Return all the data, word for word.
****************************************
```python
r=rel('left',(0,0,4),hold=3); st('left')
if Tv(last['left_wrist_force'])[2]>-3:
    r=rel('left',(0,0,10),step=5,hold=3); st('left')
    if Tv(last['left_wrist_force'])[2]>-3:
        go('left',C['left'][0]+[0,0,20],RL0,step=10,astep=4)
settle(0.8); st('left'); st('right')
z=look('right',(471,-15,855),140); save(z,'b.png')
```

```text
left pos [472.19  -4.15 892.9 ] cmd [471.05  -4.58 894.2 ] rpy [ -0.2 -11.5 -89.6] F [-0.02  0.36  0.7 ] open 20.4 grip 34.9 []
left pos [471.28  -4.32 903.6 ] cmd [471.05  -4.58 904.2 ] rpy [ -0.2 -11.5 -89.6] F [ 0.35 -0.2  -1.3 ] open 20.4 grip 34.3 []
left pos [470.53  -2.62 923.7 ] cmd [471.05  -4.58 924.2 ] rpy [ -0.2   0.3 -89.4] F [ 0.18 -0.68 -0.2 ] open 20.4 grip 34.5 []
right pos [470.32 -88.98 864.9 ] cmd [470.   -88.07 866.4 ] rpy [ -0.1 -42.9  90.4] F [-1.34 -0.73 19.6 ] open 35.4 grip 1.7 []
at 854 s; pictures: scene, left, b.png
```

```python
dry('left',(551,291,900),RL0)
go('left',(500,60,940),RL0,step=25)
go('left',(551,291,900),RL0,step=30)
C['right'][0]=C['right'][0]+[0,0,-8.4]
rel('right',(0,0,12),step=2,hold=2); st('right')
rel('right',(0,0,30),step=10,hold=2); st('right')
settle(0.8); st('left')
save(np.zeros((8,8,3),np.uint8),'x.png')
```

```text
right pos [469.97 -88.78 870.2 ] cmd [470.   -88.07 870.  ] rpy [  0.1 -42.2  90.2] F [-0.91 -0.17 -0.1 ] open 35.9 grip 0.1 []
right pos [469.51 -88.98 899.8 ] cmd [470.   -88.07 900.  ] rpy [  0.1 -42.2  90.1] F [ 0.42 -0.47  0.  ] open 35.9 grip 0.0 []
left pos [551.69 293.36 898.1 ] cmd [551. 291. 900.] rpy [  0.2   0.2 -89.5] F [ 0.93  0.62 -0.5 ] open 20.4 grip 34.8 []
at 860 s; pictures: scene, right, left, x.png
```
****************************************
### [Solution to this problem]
```python
r=rel('left',(0,0,4),hold=3); st('left')
if Tv(last['left_wrist_force'])[2]>-3:
    r=rel('left',(0,0,10),step=5,hold=3); st('left')
    if Tv(last['left_wrist_force'])[2]>-3:
        go('left',C['left'][0]+[0,0,20],RL0,step=10,astep=4)
settle(0.8); st('left'); st('right')
z=look('right',(471,-15,855),140); save(z,'b.png')
```

```text
left pos [472.19  -4.15 892.9 ] cmd [471.05  -4.58 894.2 ] rpy [ -0.2 -11.5 -89.6] F [-0.02  0.36  0.7 ] open 20.4 grip 34.9 []
left pos [471.28  -4.32 903.6 ] cmd [471.05  -4.58 904.2 ] rpy [ -0.2 -11.5 -89.6] F [ 0.35 -0.2  -1.3 ] open 20.4 grip 34.3 []
left pos [470.53  -2.62 923.7 ] cmd [471.05  -4.58 924.2 ] rpy [ -0.2   0.3 -89.4] F [ 0.18 -0.68 -0.2 ] open 20.4 grip 34.5 []
right pos [470.32 -88.98 864.9 ] cmd [470.   -88.07 866.4 ] rpy [ -0.1 -42.9  90.4] F [-1.34 -0.73 19.6 ] open 35.4 grip 1.7 []
at 854 s; pictures: scene, left, b.png
```

```python
dry('left',(551,291,900),RL0)
go('left',(500,60,940),RL0,step=25)
go('left',(551,291,900),RL0,step=30)
C['right'][0]=C['right'][0]+[0,0,-8.4]
rel('right',(0,0,12),step=2,hold=2); st('right')
rel('right',(0,0,30),step=10,hold=2); st('right')
settle(0.8); st('left')
save(np.zeros((8,8,3),np.uint8),'x.png')
```

```text
right pos [469.97 -88.78 870.2 ] cmd [470.   -88.07 870.  ] rpy [  0.1 -42.2  90.2] F [-0.91 -0.17 -0.1 ] open 35.9 grip 0.1 []
right pos [469.51 -88.98 899.8 ] cmd [470.   -88.07 900.  ] rpy [  0.1 -42.2  90.1] F [ 0.42 -0.47  0.  ] open 35.9 grip 0.0 []
left pos [551.69 293.36 898.1 ] cmd [551. 291. 900.] rpy [  0.2   0.2 -89.5] F [ 0.93  0.62 -0.5 ] open 20.4 grip 34.8 []
at 860 s; pictures: scene, right, left, x.png
```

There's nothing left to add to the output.